How to choose a POS for your restaurant & counter.
Last reviewed 2026-05-26 · by the RetailPOS team
Restaurant POS is the most crowded category in the SaaS market and the one with the most snake oil. Toast quotes you $69/month plus a hardware lease plus locked processing; Square for Restaurants is cheaper but doesn't count the bacon; TouchBistro is built around full-service tables you don't have. The counter-service independent — burgers, sandwiches, pizza-by-the-slice, build-your-own bowls, ghost kitchens — gets squeezed in between, paying for table-service features they don't need.

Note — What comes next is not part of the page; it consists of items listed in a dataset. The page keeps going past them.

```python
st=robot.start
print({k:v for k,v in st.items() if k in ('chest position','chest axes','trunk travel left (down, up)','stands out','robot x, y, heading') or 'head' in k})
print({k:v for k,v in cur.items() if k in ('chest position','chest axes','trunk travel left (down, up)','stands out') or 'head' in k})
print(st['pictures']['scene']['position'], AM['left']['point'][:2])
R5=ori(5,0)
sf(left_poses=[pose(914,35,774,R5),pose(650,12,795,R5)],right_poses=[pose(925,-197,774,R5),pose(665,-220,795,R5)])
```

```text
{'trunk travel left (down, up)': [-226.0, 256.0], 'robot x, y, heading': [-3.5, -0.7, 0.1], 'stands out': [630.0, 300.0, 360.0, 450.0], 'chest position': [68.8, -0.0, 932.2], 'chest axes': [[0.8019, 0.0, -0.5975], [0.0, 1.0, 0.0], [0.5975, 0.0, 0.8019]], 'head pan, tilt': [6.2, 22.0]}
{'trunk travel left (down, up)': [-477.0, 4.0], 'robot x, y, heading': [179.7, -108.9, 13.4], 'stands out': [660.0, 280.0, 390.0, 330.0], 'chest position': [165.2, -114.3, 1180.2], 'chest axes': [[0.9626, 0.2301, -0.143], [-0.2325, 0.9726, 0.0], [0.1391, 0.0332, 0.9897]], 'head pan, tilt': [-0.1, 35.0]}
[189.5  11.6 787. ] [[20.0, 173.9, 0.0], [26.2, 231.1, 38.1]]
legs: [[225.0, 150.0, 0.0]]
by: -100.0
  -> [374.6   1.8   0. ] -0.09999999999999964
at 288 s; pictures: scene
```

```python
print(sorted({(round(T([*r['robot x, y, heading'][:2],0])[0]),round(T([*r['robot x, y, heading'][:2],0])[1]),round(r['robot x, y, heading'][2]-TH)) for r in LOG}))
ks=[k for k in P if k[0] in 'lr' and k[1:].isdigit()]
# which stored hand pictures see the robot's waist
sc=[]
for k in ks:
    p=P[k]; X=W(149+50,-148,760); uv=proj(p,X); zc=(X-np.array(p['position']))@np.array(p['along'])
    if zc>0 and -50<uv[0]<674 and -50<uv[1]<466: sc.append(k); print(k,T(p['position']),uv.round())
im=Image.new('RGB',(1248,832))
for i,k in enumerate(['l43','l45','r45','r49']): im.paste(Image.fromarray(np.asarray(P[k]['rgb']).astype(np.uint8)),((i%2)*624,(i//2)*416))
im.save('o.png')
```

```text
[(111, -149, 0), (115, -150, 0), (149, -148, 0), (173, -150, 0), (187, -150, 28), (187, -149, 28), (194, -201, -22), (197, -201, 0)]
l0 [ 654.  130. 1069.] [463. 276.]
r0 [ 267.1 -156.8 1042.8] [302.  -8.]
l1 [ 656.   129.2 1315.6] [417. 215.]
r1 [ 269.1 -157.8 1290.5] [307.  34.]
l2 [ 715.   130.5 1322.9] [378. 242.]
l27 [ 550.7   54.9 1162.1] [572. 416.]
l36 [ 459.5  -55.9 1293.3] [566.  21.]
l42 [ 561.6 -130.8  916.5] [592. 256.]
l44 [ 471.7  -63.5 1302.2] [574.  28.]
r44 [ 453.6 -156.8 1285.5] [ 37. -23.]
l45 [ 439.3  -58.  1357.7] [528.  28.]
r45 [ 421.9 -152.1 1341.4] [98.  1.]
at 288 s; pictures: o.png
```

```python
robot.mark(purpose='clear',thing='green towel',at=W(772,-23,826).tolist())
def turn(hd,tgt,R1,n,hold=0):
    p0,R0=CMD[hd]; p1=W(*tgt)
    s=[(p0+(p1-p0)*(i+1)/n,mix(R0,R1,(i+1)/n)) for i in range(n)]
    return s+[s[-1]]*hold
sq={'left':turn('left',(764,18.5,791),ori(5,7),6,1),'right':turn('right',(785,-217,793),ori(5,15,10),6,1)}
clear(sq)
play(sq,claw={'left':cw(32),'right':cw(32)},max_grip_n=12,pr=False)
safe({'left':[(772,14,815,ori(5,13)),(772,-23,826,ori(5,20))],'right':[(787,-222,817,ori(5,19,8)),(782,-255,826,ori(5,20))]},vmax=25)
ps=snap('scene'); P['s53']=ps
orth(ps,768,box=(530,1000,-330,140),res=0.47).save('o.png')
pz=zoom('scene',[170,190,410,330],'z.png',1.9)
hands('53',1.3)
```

This guide is for owner-operators of counter-service restaurants. It covers the workflows that decide service quality (kitchen ticket flow, 86 in one tap, modifier speed) and the ones that decide margin (recipe-driven ingredient depletion, food-cost %, tip-by-server routing). Full table service with course timing is a different category; this guide is not for that.
What this industry actually needs from a POS
Kitchen ticket flow is the daily make-or-break
Order rung at the till → ticket prints (or appears) on the line. Cook bumps when ready → cashier sees ready, calls customer name. Sounds simple; cheap POS gets the timing wrong, the ordering wrong, the bump-status wrong. Test this in the demo with 5 simultaneous orders.
86 in one tap
You ran out of bacon at 8pm. One tap on any tablet marks bacon out-of-stock; every till greys out every bacon-containing item within seconds. The alternative is yelling across the kitchen all night. This is table stakes; some POS systems still don't do it cleanly.
Recipe depletion is real margin protection
Every burger = 1 bun + 1 patty + 2 lettuce + 2 tomato + 1 box. Selling decrements all six. Without recipes, your food cost is the supplier invoice minus what's on the shelf, and the gap is unexplained margin you can't chase.
Modifier groups need real depth
A build-your-own bowl has 10+ choices across 4-5 modifier groups (base × protein × toppings × sauce × add-ons). The cashier flow has to handle this fluidly. Demo a real menu, not the salesperson's scripted demo.
Tips by server matter for payroll
Pooled vs per-server is a real policy decision. Whichever you pick, the POS has to track it correctly. The end-of-day report shows tips by server + by tender (cash vs card) so payroll declares the right amount.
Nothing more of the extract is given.